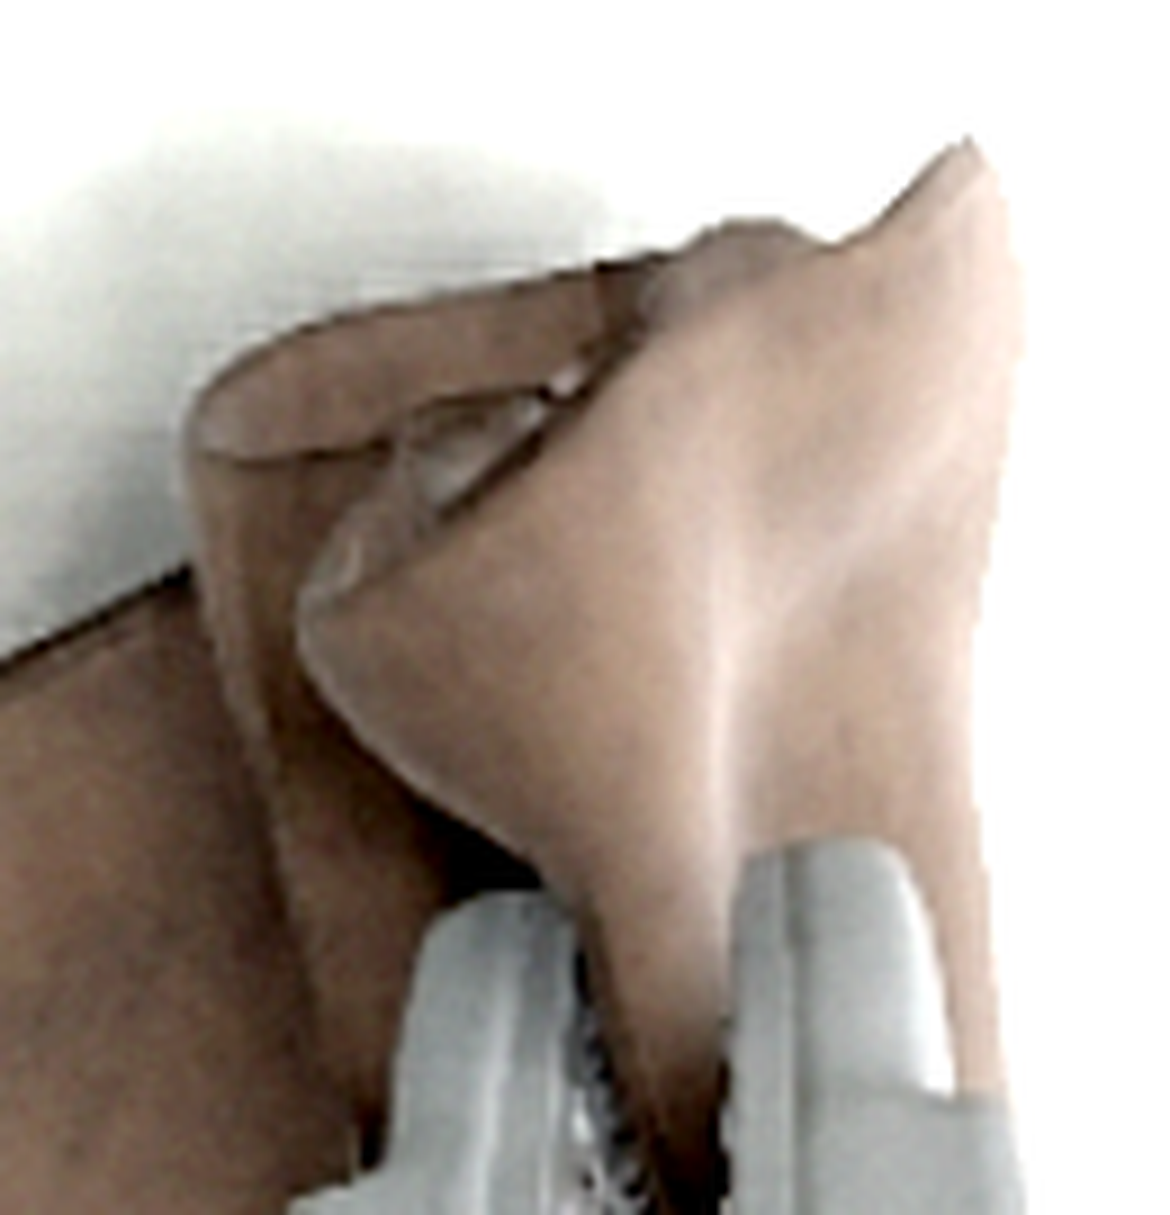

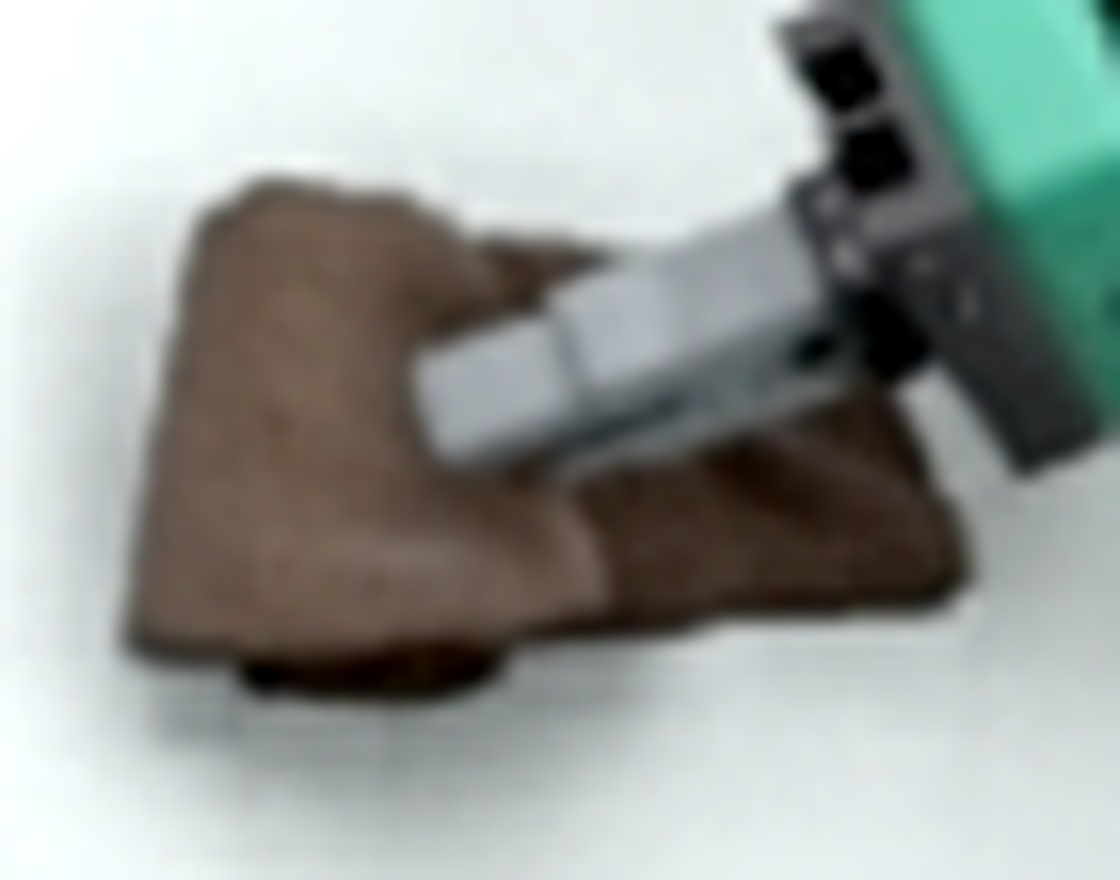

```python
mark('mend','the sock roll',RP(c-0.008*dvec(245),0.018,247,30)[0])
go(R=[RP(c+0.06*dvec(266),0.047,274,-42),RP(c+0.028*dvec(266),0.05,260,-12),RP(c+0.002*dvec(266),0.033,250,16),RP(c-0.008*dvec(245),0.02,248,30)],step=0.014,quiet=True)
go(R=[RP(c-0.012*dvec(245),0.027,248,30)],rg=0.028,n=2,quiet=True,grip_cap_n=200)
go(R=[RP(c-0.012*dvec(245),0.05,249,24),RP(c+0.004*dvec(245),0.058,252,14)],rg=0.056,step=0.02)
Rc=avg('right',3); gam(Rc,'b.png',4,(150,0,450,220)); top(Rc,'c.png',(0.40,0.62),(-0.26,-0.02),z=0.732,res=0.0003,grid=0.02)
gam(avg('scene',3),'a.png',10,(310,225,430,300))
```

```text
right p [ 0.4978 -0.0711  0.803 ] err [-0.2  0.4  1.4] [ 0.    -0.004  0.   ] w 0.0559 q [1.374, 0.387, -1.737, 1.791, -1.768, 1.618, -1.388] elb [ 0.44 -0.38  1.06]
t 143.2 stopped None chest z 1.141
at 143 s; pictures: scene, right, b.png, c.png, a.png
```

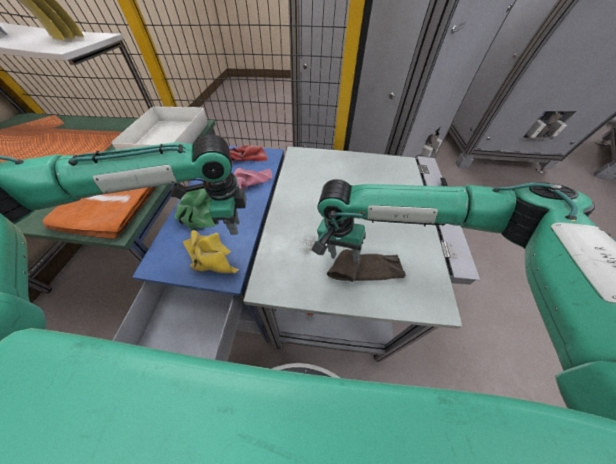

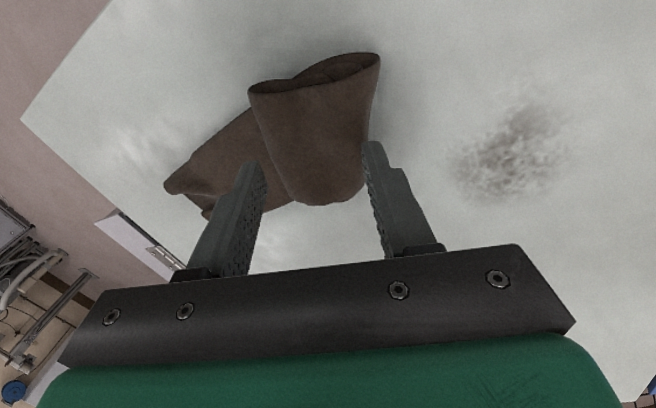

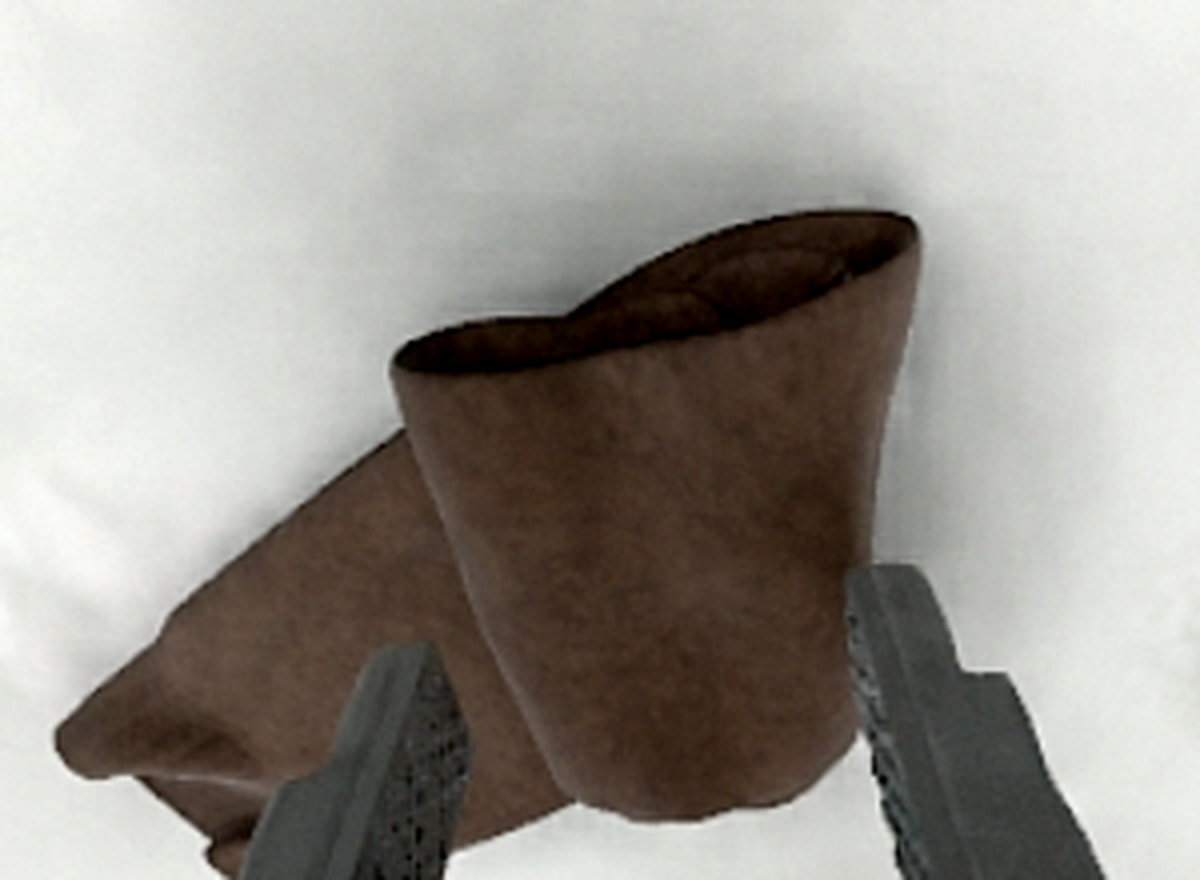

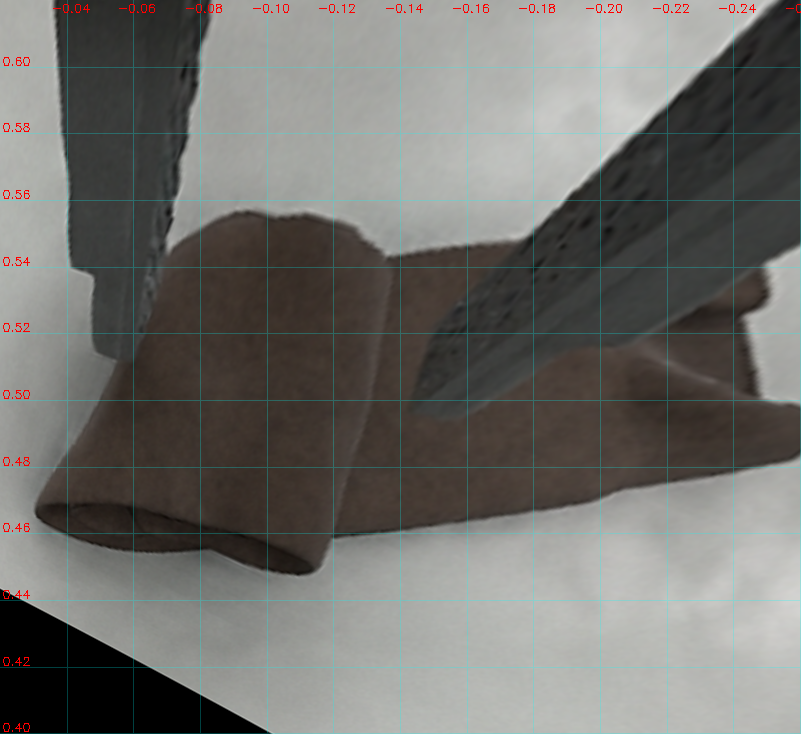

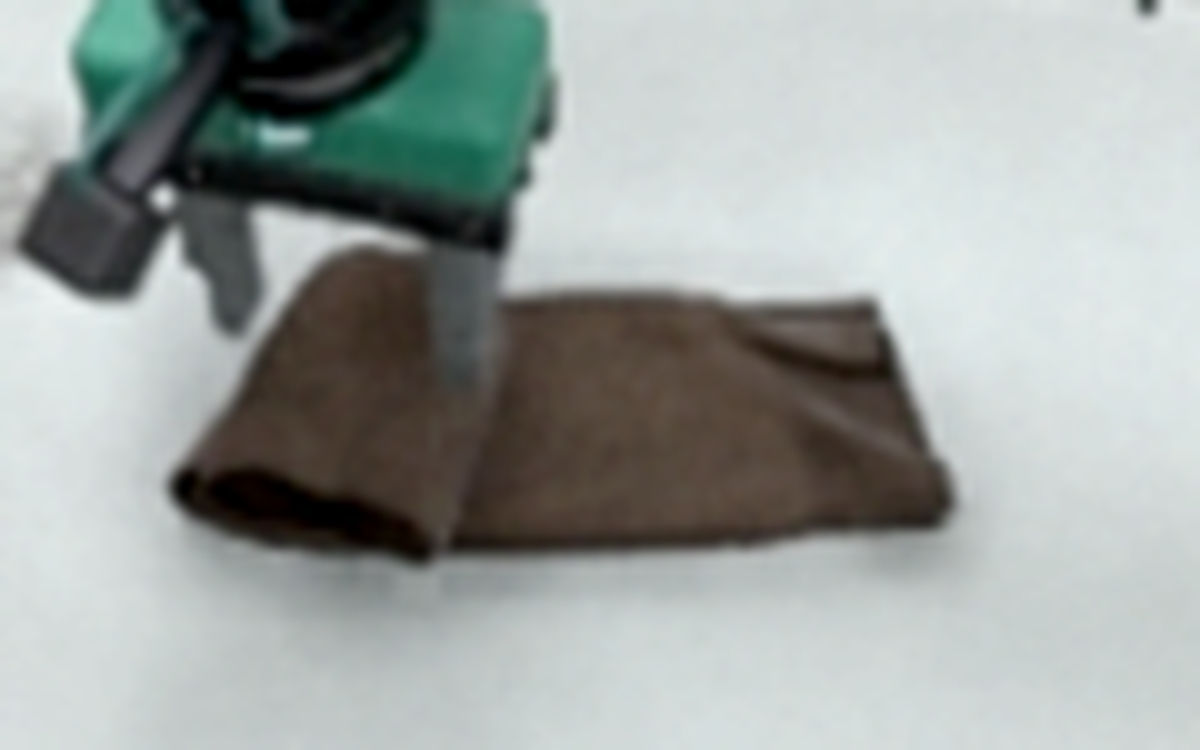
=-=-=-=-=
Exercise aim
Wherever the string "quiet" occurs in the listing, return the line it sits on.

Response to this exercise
go(R=[RP(c+0.06*dvec(266),0.047,274,-42),RP(c+0.028*dvec(266),0.05,260,-12),RP(c+0.002*dvec(266),0.033,250,16),RP(c-0.008*dvec(245),0.02,248,30)],step=0.014,quiet=True)
go(R=[RP(c-0.012*dvec(245),0.027,248,30)],rg=0.028,n=2,quiet=True,grip_cap_n=200)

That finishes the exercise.